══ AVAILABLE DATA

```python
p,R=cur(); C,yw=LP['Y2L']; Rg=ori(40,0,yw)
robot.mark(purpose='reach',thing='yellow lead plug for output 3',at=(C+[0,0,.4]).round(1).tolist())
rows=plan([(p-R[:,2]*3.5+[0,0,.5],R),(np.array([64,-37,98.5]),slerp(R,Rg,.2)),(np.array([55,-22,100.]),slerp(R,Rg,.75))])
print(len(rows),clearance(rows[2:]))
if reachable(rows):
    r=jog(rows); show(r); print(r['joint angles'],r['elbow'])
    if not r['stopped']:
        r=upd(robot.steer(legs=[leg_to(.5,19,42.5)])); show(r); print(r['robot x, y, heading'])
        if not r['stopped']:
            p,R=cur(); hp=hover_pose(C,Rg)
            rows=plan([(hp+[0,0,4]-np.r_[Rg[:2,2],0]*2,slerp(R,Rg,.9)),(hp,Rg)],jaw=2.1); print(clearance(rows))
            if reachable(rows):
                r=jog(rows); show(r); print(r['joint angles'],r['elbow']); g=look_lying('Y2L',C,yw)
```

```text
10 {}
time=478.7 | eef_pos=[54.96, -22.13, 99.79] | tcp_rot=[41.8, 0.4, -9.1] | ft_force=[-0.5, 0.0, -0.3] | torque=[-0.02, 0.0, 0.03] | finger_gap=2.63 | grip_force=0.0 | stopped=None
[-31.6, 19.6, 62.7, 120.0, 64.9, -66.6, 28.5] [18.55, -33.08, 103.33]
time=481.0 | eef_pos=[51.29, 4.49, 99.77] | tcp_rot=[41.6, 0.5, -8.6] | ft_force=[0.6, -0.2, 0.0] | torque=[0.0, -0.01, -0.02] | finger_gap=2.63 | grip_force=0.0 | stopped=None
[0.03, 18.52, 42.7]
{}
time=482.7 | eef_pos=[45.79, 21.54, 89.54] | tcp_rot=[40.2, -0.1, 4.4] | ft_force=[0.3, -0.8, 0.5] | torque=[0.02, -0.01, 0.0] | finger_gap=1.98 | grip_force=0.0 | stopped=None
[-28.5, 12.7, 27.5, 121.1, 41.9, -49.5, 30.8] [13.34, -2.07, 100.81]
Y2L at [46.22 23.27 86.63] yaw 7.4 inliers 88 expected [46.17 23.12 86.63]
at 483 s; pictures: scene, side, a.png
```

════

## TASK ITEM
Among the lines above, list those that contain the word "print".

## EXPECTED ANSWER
print(len(rows),clearance(rows[2:]))
    r=jog(rows); show(r); print(r['joint angles'],r['elbow'])
        r=upd(robot.steer(legs=[leg_to(.5,19,42.5)])); show(r); print(r['robot x, y, heading'])
            rows=plan([(hp+[0,0,4]-np.r_[Rg[:2,2],0]*2,slerp(R,Rg,.9)),(hp,Rg)],jaw=2.1); print(clearance(rows))
                r=jog(rows); show(r); print(r['joint angles'],r['elbow']); g=look_lying('Y2L',C,yw)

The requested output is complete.